Alternatively if you would rather avoid something linked to food, you could say to her that you won't be able to cater for her (and again, no need to go into why), but that she is welcome to come for a glass of wine.

CheeseandPickledOnion · 18/04/2013 14:04

You sound like hard work. Why presume she wants dinner? And even if so, how hard it is? Seriously. You sounds like you just can't be arsed with anything that doesn't fit in with what you want.

THERhubarb · 18/04/2013 14:05

Hmm, strange OP but giving you the benefit of doubt...

Yes having a sleepless toddler must be tiring and you are not alone, I know many mums who wouldn't dream of doing anything in the evenings other than passing out on the sofa.

You sound very stressed though. Can I give you some advice not related to your friend? If you have an eating disorder you might benefit from regular health check-ups so that you can keep an eye on how you are doing. A blood check might show a low iron level which would account for your exhaustion (you are going to bed in the middle of the day so I would make the blood test a priority). Iron tablets might give you a new lease of life.

I would also get some tonic so you can make sure you are getting at least some vitamins and minerals in your body. If you are constantly tired then even the smallest of chores can seem like a nightmare so I would focus on tackling this before you have anyone around.

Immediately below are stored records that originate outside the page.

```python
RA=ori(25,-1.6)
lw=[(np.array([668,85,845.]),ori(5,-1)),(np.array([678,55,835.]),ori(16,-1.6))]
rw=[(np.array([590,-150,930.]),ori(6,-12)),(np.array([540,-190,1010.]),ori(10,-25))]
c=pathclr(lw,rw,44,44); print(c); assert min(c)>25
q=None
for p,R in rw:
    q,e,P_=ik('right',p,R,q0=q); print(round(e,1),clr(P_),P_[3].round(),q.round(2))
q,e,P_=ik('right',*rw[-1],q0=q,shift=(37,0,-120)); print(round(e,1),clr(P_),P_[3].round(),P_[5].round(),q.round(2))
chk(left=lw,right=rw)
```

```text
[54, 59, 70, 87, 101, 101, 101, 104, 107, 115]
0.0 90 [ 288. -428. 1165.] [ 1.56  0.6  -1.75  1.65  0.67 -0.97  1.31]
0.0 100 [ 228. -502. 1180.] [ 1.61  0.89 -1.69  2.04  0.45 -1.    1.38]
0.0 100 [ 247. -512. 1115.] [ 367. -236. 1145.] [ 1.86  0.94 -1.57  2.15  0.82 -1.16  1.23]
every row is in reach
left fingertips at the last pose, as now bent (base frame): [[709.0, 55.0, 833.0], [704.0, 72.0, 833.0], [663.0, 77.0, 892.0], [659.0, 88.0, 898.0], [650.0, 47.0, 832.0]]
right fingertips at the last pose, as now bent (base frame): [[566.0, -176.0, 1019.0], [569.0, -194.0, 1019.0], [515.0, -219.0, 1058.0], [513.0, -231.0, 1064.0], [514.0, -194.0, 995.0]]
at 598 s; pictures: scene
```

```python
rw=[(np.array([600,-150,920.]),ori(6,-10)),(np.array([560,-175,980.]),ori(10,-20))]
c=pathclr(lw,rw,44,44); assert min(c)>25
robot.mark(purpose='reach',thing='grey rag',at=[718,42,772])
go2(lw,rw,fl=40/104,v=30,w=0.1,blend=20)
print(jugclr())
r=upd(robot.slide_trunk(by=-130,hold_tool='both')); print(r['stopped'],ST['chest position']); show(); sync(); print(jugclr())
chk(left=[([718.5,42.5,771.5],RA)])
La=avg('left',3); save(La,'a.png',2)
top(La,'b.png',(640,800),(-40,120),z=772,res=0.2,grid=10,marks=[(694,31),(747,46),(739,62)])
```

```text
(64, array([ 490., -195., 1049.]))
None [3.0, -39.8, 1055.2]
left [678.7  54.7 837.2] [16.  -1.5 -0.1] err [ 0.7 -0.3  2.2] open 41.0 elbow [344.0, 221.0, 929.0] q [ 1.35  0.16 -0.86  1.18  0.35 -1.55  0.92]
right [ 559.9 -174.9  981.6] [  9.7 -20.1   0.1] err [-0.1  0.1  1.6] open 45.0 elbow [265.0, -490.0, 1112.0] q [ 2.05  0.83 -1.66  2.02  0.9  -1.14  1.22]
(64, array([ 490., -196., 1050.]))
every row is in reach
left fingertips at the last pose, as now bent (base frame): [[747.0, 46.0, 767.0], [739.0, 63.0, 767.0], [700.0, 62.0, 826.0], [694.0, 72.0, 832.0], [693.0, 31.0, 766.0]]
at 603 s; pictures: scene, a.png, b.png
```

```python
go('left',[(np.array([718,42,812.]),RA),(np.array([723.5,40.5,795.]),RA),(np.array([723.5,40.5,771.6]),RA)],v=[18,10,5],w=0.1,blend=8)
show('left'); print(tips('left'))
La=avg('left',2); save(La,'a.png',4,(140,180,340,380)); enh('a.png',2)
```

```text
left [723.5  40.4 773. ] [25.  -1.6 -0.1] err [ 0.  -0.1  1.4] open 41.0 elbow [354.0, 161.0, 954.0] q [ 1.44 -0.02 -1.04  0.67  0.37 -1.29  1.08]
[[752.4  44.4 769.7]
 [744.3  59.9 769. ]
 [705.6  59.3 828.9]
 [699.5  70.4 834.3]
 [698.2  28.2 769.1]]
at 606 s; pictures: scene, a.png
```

Next I would confide in your friend about what's going on. It might put her off coming or it might make her more understanding. I am guessing you don't have very much support and she sounds as though she did try to plan things around times which suited you so she might be very supportive of you. Just explain that right now isn't a good time but you are trying to get on top of things. She might be more willing to make the effort to fit around you then.

Your problems are more than just having a friend round so I suggest you tackle them one by one until you start to feel more human again.

frienddilemma · 18/04/2013 14:33

i do have a lot of support from my family, and i am tackling my problems slowly. thats why i wanted to make the effort of meeting her for lunch. thats a good plan to go for a check up.

cheese i think you are totally wrong, i am making an effort and i am totally being 'arsed'. i do not see what is wrong with meeting her for lunch. she is happy with this, she does not have to travel, she does not have to give up any of her free time at the weekends to see me, and we get to meet up at a time when im not going to be focusing on my ds, when we can have a proper catch up somewhere nice. what is wrong with this, and how is this me doing things on my terms? at the end of the day going for lunch is still a challenge for me but i am making an effort because i want to see her.

yes recovering from an ed is hard work, and will take more time than i thought. but no i don't consider myself as hard work, if i was that much hard work why do i have a good social life every day? surely people would want nothing more to do with me if i was that much high maintenance. i do have a ds to consider in all of this which makes evenings harder for me, and i am knackered, and i am recovering from illness, so of course things aren't the same as they used to be, but actually i think i am doing pretty ok and just because i had a struggle with this scenario doesn't mean i have to listen to someone telling me i can't be arsed.

OP posts:
LemonPeculiarJones · 18/04/2013 20:42

Yes I think cheese might have only partially read the thread, and perhaps missed the bit about your recovery from ed.

Well done for finding a workable solution.